Bila merujuk Surat Keputusan Gubernur Jawa Barat Nomor 21 tahun 2002, kuota yang diizinkan bagi budidaya ikan di Waduk Cirata hanya 12.000 petak. Atau, satu persen dari luas wilayah.

 

30 tahun usia Waduk Cirata, sejumlah masalah besar seperti pencemaran air dan pendangkalan adalah persoalan yang harus diselesaikan. Foto: Donny Iqbal/Mongabay Indonesia

 

Menangani membludaknya KJA, Dansektor 12 Citarum Harum, Kolonel Satriyo Medi Sampurno mengatakan pihaknya akan melakukan upaya penertiban. Ditargetkan akhir 2018, sebanyak 12.000 petak KJA ditertibkan.

“Ini menjadi prioritas, dilihat dari kualitas air saat ini. Kami lakukan pemetaan agar terkendali. Di satu sisi, sebetulnya petani ikan mengakui hasil KJA menurun. Kami juga berkoordinasi dengan pihak terkait mencari ekonomi alternatif,” kata Satriyo.

 

Kualitas air di Waduk Cirata saat ini berada di level 3. akankah bisa kembali ke level 1, seperti saat awal waduk ini dibangun?

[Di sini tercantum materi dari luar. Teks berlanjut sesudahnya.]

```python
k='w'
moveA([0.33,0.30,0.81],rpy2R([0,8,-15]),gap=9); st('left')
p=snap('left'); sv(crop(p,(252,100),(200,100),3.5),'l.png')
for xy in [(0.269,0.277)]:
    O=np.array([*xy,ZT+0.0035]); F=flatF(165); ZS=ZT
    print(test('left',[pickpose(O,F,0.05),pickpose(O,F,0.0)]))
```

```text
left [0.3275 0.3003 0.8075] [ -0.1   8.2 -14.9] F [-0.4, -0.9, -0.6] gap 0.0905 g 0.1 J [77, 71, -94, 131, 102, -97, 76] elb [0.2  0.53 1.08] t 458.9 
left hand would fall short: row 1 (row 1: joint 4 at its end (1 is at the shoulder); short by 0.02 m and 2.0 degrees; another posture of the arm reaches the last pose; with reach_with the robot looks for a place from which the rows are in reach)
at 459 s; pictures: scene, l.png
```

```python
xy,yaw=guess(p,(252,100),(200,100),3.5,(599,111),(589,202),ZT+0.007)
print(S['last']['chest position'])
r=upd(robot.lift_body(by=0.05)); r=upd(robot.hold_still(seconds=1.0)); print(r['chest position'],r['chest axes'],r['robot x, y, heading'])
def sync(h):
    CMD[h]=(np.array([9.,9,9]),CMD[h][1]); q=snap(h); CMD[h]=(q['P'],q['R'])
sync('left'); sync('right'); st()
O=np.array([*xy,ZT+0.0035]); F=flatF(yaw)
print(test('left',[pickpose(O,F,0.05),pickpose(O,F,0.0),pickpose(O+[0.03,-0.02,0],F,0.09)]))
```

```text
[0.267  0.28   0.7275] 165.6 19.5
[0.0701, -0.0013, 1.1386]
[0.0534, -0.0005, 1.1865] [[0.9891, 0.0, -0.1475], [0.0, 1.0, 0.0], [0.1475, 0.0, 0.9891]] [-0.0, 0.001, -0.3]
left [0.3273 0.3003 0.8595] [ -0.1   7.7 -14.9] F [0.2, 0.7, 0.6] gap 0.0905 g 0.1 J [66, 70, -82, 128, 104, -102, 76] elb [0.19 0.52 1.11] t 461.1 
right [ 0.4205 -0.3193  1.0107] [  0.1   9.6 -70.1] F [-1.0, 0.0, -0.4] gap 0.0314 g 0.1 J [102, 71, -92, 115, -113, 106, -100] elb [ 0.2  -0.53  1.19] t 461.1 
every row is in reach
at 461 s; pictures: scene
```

Foto: Donny Iqbal/Mongabay Indonesia

 

Petani ikan Cirata di Desa Margalaksana, Cipeundeuy, Aep (35), mengungkapkan, hasil panen kerap merugi karena tidak sebanding dengan pengeluaran. Satu petak rata-rata membutuhkan pakan ikan sekitar 1-1,5 ton. Panen 3-4 bulan sekali.

“Ikan akan mati massal jika arus air bawah naik ke atas. Biasanya, membawa limbah dan mematikan seluruh ikan yang ada di keramba. Ini berlangsung setiap menjelang musim hujan. Apalagi sekarang air sudah jelek. Banyak ikan yang terkena penyakit,” tandasnya.